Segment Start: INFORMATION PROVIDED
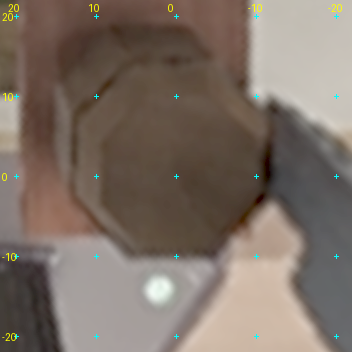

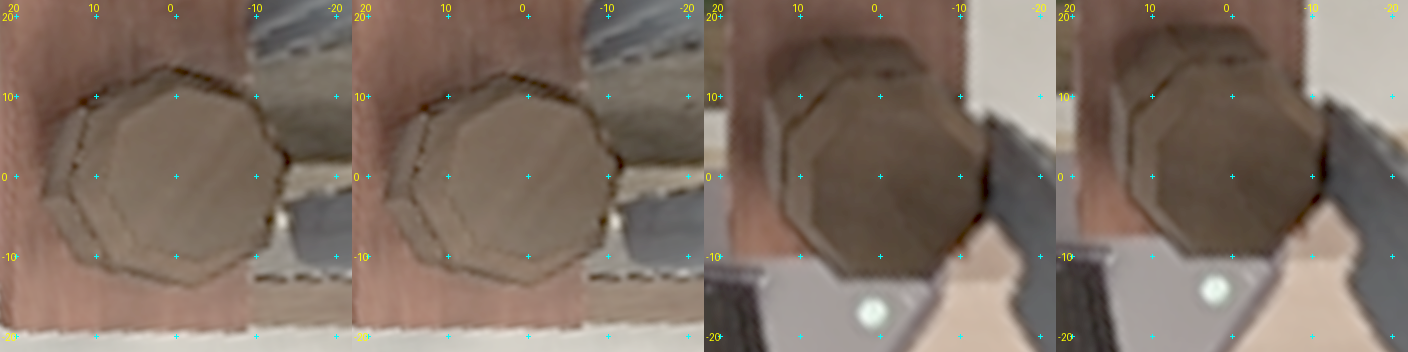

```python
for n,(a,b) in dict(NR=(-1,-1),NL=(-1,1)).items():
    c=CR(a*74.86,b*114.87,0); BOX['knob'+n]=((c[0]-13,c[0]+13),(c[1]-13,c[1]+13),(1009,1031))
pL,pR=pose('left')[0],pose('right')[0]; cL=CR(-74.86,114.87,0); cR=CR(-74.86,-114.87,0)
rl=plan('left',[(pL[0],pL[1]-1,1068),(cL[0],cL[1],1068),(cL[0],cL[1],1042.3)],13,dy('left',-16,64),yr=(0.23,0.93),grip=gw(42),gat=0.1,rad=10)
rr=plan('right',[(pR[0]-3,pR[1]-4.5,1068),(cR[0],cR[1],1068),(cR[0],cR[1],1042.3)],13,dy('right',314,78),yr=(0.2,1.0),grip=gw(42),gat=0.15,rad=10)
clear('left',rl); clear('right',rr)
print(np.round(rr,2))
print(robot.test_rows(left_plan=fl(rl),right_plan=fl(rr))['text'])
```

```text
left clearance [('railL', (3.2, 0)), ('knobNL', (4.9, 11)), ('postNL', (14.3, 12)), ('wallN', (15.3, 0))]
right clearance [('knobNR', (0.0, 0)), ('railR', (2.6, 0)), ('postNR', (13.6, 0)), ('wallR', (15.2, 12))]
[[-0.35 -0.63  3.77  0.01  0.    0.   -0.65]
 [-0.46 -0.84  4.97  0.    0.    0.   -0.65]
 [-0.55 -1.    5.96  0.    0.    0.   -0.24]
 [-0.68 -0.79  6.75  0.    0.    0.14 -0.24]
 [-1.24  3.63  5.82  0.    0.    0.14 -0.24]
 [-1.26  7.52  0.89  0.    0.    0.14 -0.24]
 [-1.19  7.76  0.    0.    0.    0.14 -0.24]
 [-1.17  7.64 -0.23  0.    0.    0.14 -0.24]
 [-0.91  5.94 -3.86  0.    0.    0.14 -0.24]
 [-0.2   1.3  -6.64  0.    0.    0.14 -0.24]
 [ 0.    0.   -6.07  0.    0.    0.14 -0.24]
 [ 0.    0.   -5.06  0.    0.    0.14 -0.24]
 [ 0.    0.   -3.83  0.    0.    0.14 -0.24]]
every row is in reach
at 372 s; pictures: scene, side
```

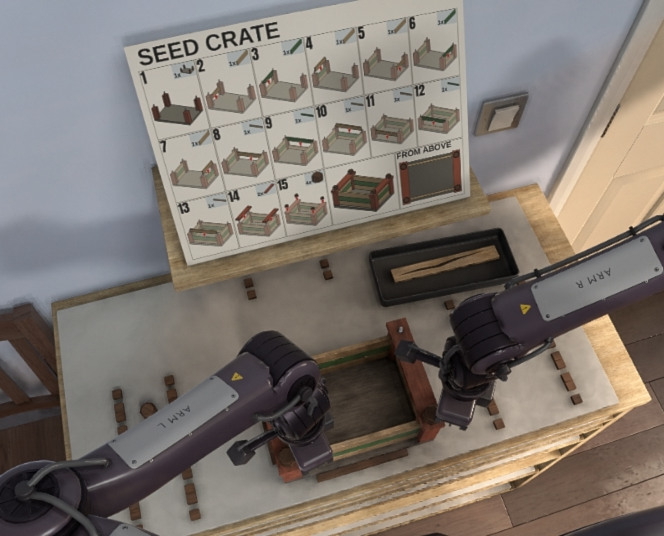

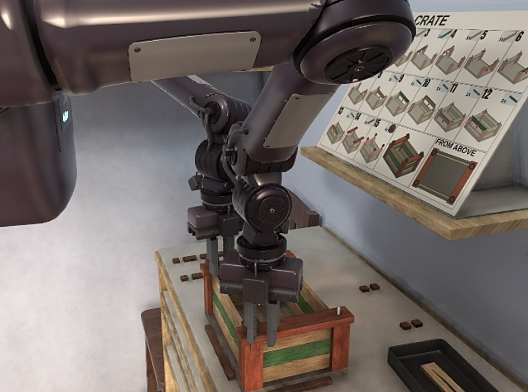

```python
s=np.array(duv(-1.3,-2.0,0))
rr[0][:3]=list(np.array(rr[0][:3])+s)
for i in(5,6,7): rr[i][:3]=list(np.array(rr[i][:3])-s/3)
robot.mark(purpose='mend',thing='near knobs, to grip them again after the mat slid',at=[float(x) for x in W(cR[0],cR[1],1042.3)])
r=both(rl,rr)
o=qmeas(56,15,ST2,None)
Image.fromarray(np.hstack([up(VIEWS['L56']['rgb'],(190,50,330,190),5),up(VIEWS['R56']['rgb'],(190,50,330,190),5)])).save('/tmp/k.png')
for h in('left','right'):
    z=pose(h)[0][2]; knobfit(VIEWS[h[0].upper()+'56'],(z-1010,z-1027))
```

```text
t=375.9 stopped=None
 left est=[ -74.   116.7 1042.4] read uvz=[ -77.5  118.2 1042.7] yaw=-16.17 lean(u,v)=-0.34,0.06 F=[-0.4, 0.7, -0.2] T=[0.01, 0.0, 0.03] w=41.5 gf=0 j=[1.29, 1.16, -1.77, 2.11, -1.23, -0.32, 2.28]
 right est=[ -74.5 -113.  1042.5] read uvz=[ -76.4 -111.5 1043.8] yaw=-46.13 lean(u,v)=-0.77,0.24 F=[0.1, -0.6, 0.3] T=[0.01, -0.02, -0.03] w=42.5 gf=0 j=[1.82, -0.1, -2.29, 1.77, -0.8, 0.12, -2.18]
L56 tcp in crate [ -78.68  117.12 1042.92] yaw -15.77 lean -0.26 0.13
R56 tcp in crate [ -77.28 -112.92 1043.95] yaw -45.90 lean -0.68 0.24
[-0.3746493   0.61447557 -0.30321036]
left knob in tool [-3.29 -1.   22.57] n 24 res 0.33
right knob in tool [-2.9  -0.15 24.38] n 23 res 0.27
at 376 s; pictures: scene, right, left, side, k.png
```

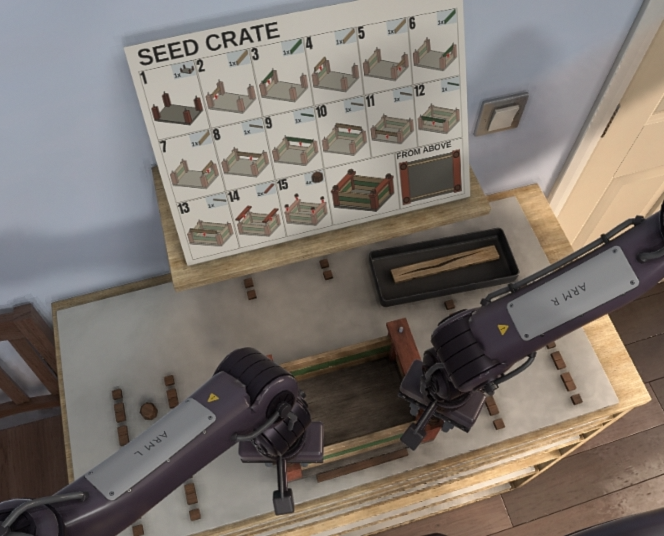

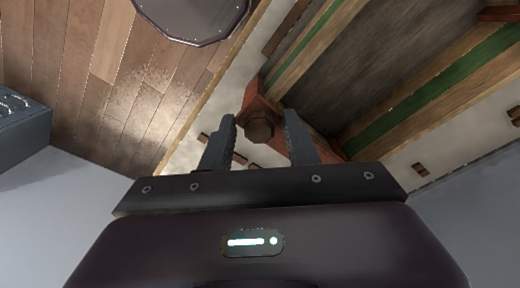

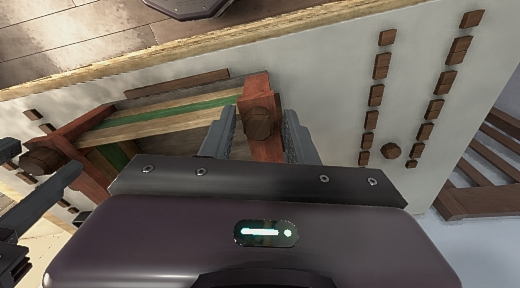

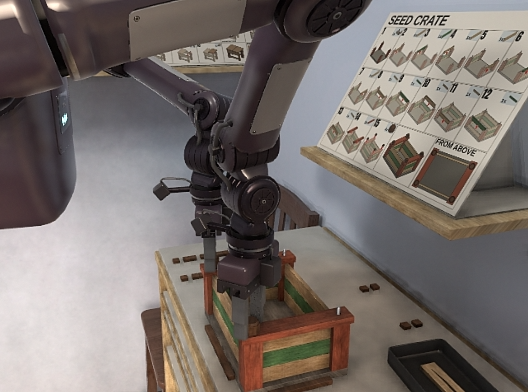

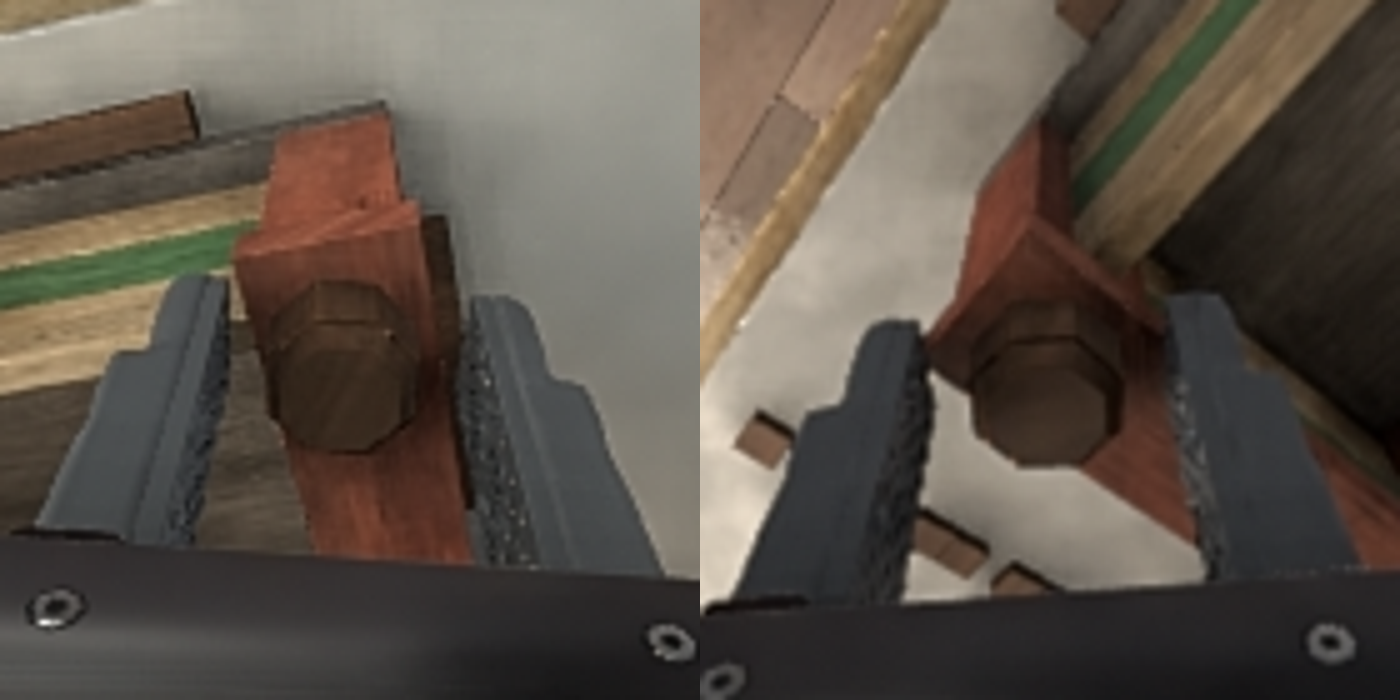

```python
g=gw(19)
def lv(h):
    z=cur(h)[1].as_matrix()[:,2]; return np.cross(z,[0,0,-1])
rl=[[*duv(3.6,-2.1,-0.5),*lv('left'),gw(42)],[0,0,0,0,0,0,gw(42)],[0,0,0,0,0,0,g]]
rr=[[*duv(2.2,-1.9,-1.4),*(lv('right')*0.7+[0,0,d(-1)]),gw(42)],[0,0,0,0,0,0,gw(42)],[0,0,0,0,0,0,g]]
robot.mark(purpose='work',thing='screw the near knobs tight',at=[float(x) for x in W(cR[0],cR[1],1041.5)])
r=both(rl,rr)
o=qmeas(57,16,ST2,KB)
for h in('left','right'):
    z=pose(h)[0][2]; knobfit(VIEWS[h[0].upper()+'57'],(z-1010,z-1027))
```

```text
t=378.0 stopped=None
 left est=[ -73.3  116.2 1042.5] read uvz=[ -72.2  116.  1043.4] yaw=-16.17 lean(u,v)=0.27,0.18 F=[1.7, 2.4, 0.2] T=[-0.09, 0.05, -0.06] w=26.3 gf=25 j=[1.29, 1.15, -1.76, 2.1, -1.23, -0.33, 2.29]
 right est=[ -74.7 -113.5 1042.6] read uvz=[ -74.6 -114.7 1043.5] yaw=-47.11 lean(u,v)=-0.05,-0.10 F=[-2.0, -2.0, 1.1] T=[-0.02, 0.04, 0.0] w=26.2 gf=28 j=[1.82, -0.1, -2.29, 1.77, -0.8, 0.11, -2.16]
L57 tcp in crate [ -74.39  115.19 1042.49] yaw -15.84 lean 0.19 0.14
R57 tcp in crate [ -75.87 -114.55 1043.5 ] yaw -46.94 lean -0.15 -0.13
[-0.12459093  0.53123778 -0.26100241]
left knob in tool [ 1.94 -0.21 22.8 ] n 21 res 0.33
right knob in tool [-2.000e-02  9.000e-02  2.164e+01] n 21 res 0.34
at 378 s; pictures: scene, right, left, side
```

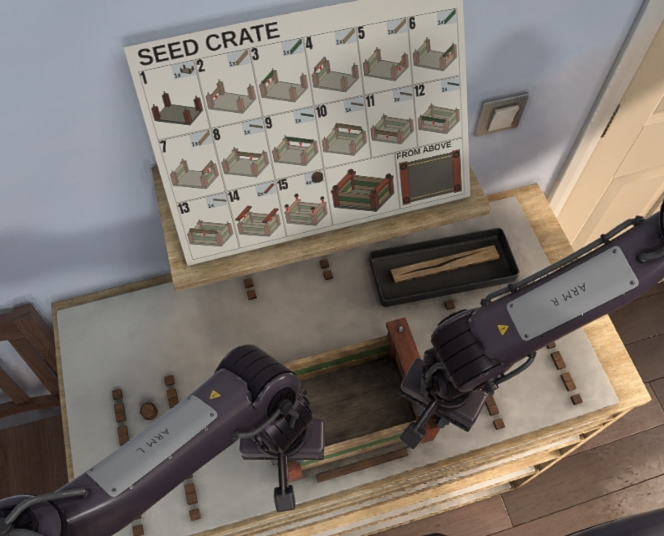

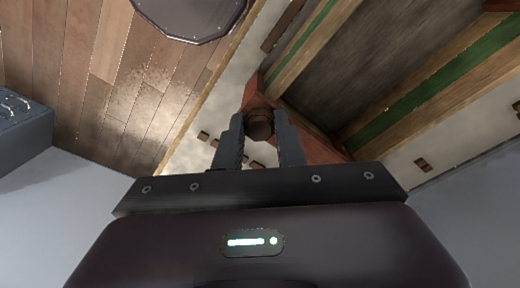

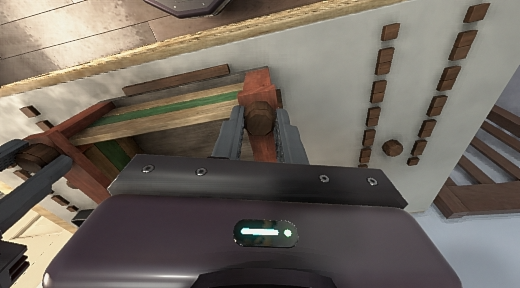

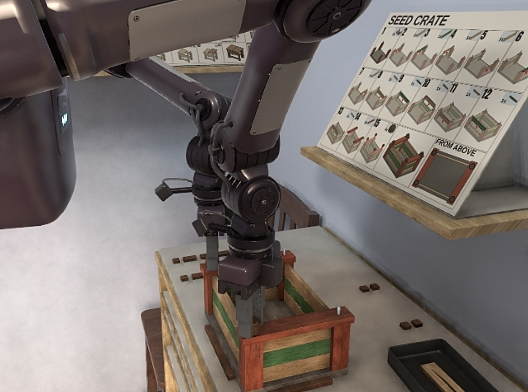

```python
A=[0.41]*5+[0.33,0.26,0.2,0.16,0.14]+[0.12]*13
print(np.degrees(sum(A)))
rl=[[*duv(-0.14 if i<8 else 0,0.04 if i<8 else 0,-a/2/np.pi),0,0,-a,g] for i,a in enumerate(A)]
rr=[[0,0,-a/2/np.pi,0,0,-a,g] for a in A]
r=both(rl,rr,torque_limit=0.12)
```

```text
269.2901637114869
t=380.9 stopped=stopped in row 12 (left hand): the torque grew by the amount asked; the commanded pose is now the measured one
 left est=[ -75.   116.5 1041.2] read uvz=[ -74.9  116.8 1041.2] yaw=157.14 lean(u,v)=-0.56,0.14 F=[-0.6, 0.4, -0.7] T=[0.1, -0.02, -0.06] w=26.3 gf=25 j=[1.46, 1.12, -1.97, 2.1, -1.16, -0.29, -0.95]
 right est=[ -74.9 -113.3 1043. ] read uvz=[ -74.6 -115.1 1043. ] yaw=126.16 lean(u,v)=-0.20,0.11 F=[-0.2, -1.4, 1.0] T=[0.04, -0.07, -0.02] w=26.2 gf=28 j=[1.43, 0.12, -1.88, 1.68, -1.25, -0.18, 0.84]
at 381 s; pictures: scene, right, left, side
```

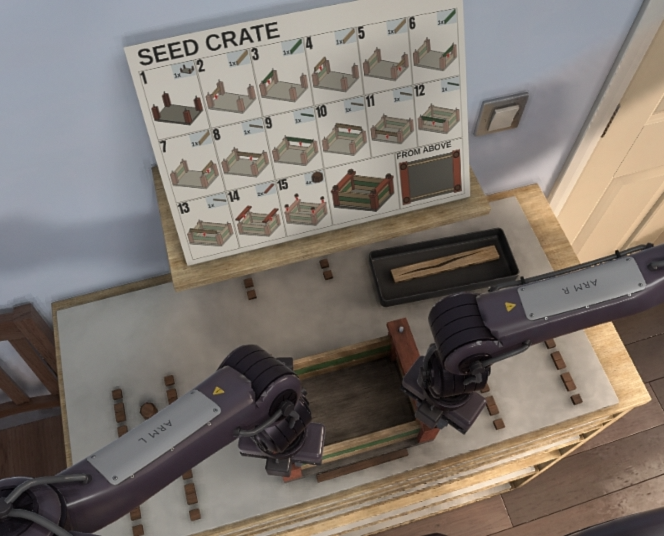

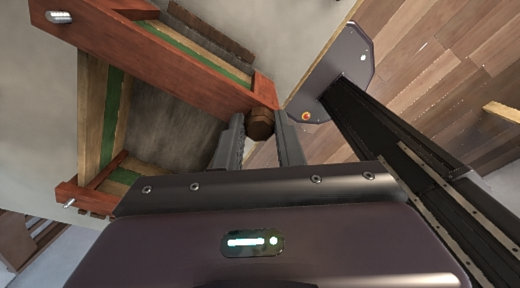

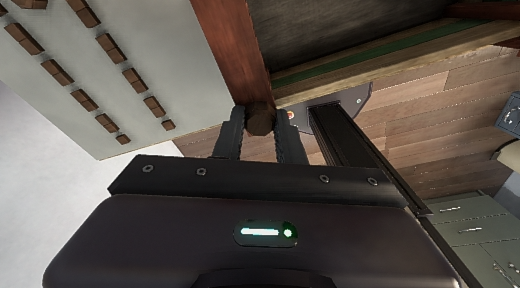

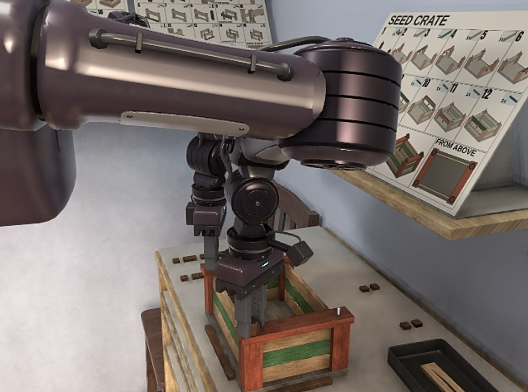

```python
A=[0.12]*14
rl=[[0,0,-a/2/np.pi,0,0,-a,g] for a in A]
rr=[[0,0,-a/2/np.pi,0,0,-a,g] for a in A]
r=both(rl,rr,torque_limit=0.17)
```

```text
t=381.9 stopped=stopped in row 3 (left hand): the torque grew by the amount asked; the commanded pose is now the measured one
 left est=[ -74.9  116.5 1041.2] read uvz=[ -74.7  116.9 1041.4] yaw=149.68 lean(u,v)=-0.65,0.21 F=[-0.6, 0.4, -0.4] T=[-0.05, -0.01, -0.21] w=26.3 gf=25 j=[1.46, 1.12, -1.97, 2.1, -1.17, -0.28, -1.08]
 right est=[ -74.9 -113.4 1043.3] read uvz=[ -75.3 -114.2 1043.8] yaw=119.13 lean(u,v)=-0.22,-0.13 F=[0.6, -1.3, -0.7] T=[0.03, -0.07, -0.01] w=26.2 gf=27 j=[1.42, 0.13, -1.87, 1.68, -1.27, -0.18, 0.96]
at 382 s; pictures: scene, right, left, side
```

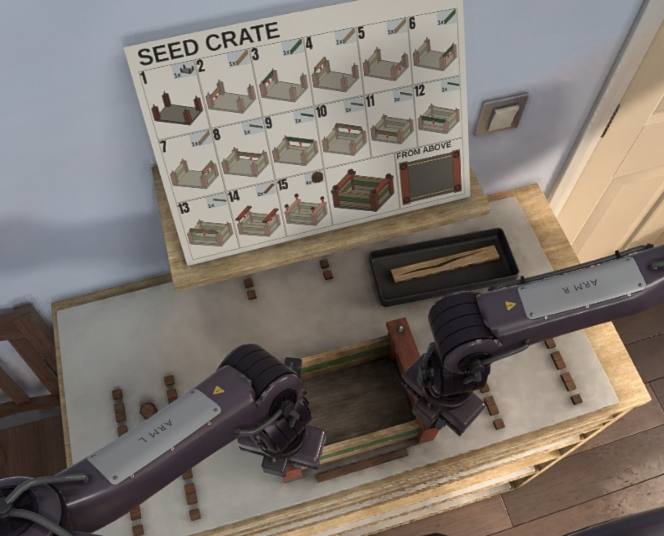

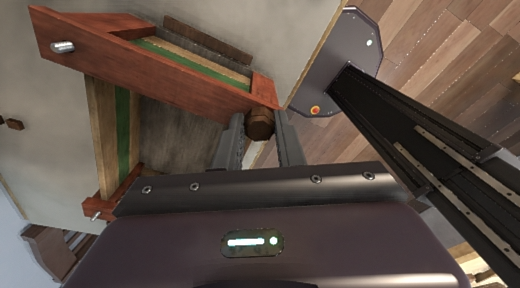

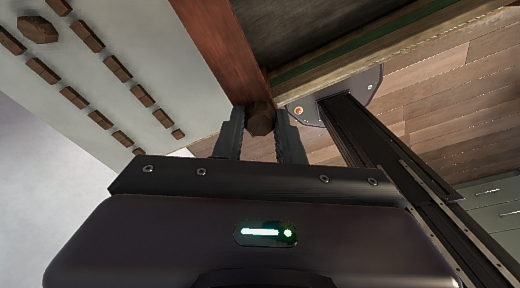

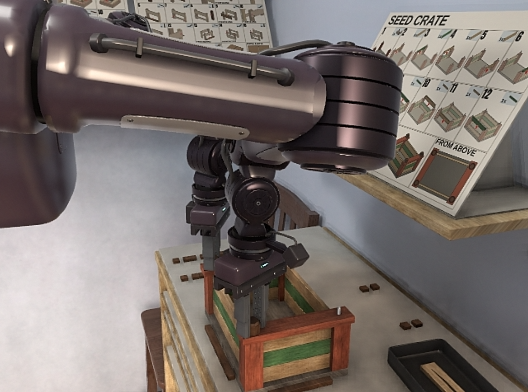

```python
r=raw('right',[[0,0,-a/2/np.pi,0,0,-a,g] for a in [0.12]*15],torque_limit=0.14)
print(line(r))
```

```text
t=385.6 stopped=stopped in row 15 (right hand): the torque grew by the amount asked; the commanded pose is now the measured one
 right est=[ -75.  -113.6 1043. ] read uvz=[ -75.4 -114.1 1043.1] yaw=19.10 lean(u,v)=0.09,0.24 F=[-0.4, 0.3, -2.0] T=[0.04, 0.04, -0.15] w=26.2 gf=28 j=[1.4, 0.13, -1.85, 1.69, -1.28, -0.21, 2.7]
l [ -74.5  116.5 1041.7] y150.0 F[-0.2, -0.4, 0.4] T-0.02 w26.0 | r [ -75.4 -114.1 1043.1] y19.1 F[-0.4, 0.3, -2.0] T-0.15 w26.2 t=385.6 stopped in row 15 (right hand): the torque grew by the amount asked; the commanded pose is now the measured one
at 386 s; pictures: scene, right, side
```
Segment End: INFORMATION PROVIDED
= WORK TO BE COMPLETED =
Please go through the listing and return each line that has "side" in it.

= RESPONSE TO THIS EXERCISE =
at 372 s; pictures: scene, side
at 376 s; pictures: scene, right, left, side, k.png
at 378 s; pictures: scene, right, left, side
at 381 s; pictures: scene, right, left, side
at 382 s; pictures: scene, right, left, side
at 386 s; pictures: scene, right, side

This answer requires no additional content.